Still the language difficulty remains, and the worst of it is that it gives an altogether unfair advantage—where all are so anxious to help—to the few select people in our neighbourhood who happen to be able, fortuitously, to talk French. They are—(1) Dr. Anderson, whose French is very good; (2) my wife, who is amazingly fluent in a crisis, though her constructions simply don't bear thinking of; (3) the school-master, who is weak; (4) the joiner, who is bad; (5) myself, who am awful. Several of our Refugees talk French.

Of course we all have pocket-dictionaries, but even they don't always help us out. I found my wife once engaged in a desperate hand-to-hand encounter with the one who does the cooking about some household necessity that was sadly lacking. She was completely baffled. It was pure stalemate, a deadlock. I pulled out my dictionary and suggested to the cook (by illuminative signs) that she should look it up and point to the English word. There was some rejoicing at this, and she at once called upon the collective wisdom of her whole family. At last they got it with much nodding of heads and exhibited the book, buttressed with an eager finger at the place. And we looked and read "A young goldfinch;" so you will see that that didn't help us much. It was only by the almost miraculous emergence of the word Fat in the course of their own private conversation shortly afterwards that light came to us.
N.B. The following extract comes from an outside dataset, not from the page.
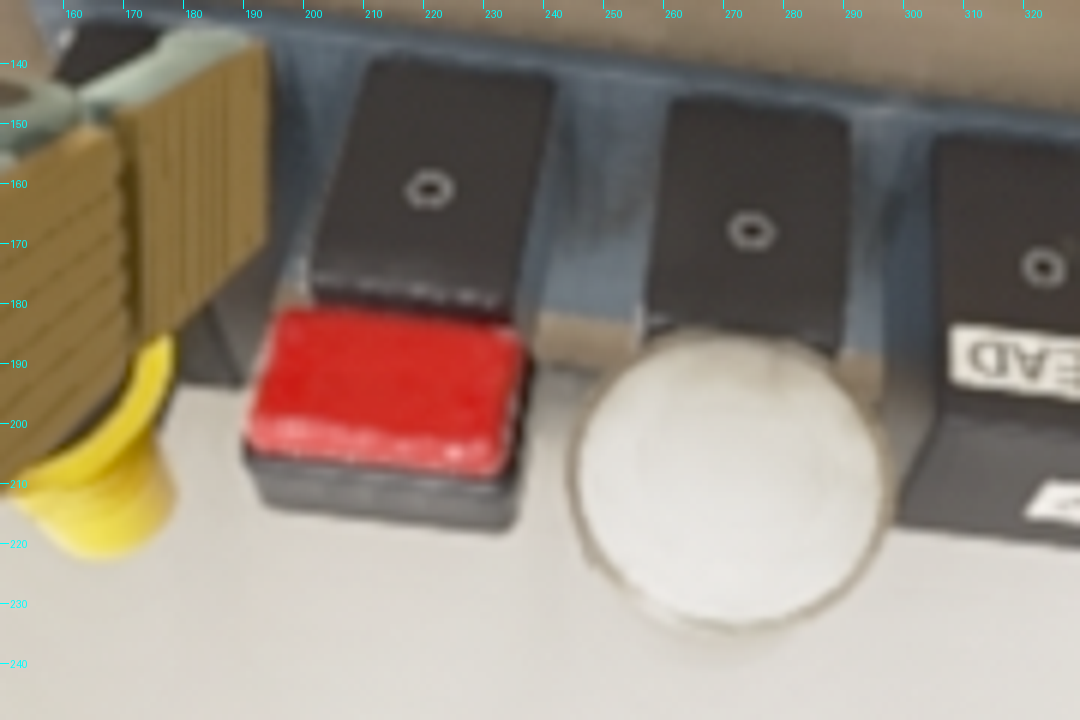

That they are quite at a loss to understand the meaning of honey in the comb did not greatly surprise us—though it was rather queer—but the Parish is deeply distressed at their total ignorance of oatmeal. They are quite at sea there, and so far have only employed it for baiting a bird-trap: and that touches us closely, for the very foundation of our being in these parts is oatmeal. Even their beautiful devotion to vegetables of all sorts cannot, we feel, compensate for their attitude of negation towards this very staple of existence. There is a strong party among us bent on their conversion. We hope with all our hearts that they will be comfortable and contented among us till the day comes when they can return to their own country; and we feel that their exile will not have been entirely wasted if they have learned to appreciate the purpose fulfilled by porridge in the Divine Order of things.